The new Armed Forces minister in Britain is raising eyebrows (and not before time, IMHO!) with his views on the future of warfare.

Special Forces of the future should be planting malware in enemy servers rather than fighting wars with daggers, the new armed forces minister said yesterday.

James Heappey, a former Army officer, said … the military needed ‘to think the incredible’ to win wars now and referred to the Alexa smart speaker as a model for innovation, adding: ‘Alexa, fight my war.’

. . .

Speaking at the Royal United Services Institute (Rusi) think tank, he said: ‘We have commercial, consumer tech in our hands, in our homes, and that has informed our thinking and we started to look at how do we deploy that utility within defence.’

. . .

‘We need to understand that if war is coming the first thing our opponents will try to do is to disrupt our first generation by switching stuff off before we’ve even left to fight the war.
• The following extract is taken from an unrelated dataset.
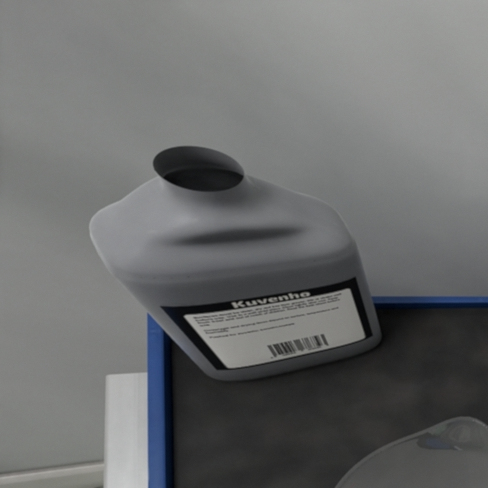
‘We need the capability to do exactly the same to them.

‘We need to be able to thousands of miles in depth, switching stuff off, messing around with their digital architecture, their infrastructure back home, so they can’t get to the start line in good nick either.’

He said this needed a ‘total rethink of the sort of people with the sort of skills we need in defence’. He said cyber experts needed to ‘exploit stuff thousands of miles away to defeat your enemy’.

. . .

Mr Heappey also said that servicemen and women needed to be ’emboldened’ to ‘think the ridiculous’.
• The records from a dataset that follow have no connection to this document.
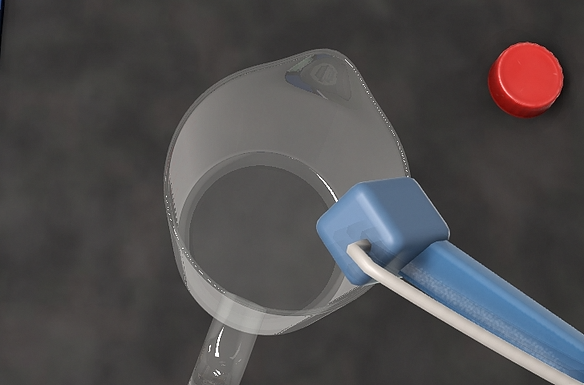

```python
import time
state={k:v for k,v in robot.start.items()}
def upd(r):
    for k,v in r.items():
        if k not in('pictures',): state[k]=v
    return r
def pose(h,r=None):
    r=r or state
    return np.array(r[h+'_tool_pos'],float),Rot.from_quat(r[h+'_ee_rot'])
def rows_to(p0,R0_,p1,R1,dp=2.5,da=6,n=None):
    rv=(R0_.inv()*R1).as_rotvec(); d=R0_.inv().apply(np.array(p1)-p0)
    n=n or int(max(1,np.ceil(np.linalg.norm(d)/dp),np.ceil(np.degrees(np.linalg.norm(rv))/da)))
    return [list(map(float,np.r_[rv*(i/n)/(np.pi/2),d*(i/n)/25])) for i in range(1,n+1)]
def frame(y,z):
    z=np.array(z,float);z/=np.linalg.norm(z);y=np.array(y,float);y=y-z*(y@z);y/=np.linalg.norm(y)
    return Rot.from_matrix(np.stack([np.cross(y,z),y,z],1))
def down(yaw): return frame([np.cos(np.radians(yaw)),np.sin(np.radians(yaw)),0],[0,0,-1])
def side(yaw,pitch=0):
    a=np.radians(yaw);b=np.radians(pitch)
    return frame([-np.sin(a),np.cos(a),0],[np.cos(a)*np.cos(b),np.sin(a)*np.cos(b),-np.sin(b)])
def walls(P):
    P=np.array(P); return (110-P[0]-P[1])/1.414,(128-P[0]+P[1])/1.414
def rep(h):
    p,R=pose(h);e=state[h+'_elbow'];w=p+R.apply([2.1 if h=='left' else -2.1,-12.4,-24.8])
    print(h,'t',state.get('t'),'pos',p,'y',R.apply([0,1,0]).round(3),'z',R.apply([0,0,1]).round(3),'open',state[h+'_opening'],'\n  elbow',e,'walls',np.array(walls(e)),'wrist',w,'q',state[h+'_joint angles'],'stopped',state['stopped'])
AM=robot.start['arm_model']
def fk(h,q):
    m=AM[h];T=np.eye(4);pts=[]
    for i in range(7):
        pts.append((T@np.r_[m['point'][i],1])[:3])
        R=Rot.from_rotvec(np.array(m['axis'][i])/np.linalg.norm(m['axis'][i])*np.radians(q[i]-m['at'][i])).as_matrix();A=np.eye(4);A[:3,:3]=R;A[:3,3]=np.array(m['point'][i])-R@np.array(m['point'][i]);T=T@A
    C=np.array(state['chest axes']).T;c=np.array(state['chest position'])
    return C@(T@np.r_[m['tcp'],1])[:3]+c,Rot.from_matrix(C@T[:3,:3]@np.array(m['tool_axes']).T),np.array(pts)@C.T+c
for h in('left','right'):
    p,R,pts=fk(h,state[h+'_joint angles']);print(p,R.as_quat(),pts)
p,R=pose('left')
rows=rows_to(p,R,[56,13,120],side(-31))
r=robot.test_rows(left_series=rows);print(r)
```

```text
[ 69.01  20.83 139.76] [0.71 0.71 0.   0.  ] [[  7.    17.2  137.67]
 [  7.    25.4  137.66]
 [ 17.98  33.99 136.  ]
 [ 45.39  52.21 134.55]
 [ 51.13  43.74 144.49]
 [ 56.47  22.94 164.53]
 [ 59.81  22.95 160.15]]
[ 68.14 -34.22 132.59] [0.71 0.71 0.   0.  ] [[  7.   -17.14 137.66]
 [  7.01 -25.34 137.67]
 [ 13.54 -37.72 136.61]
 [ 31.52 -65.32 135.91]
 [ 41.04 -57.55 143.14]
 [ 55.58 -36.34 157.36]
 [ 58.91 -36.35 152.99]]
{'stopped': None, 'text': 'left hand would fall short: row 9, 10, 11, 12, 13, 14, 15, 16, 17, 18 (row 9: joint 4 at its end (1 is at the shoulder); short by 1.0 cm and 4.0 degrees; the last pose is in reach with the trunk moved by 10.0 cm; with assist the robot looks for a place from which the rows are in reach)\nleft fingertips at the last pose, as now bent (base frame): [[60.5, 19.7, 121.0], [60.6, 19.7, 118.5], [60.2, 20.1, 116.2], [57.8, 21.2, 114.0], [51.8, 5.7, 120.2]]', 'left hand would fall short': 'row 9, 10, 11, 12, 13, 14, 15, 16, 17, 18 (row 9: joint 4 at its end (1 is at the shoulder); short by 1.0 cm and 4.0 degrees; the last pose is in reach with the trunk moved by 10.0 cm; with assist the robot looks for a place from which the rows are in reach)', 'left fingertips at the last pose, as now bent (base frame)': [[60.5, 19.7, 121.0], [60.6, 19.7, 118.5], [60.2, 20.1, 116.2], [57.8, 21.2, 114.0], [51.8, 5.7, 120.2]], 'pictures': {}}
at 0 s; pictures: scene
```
He said: ‘In order to embolden people to think the ridiculous, I was talking… last week about plankton powered rubber duck bombs, but why not?

‘Who knows? If a million plankton powered rubber duck bombs crashed into the Queen Elizabeth, she might sink.’

. . .

He said: ‘Are we in our platform centric military, Blockbuster, about to be disrupted by a future fight that is Netflix? In which case are we going out of business?

‘Are we fundamentally just completely structured wrong in what we have got?’

There’s more at the link.

The Minister’s questions are good ones, particularly given the old adage that an armed force always prepares to fight the last war, rather than the next one.

I must confess, though . . . the thought of a “plankton powered rubber duck bomb” is more than a little intriguing.  Who gets to design and test it? – the latter in their bathtubs, of course!  I think I’ll nominate retired US Navy flight officer Old NFO, and retired SEAL officer Larry Lambert.  With their background and experience, together they should be more than capable of figuring out such a weapon – and coming up with some unorthodox targets for it, too!  Who knows?  It might be the perfect way to secure the Rio Grande against cartel drug smugglers . . .

Peter

10 comments

  1. Eh, not sold on this. Humans haven't changed, we just have better toys. 'Transformational thinking' has gifted the US Navy with the Ford, DDG-1000 destroyers and the Little Crappy Ships. Can we afford more whiz kid boondoggles?

  2. RUSI is their equivalent of DARPA… Although I think they've got the aliens on the top floor… Dinoflagellates only move due to water flow, so the rubber duck would blow wherever the wind was going. Sigh…

  3. I'm not sold on this either. Hacking is a particular, specialized skill that is useful in some places and not useful in others. I.e., it's not a magic bullet, it's part of the portfolio.

    And the Alexa comment is droolingly stupid, but maybe provides some insight into the thinking of the top brass.

  4. Plankton powered rubber duck bombs sound ridiculous, but so do watermelon bombs. And those were real 16 years ago.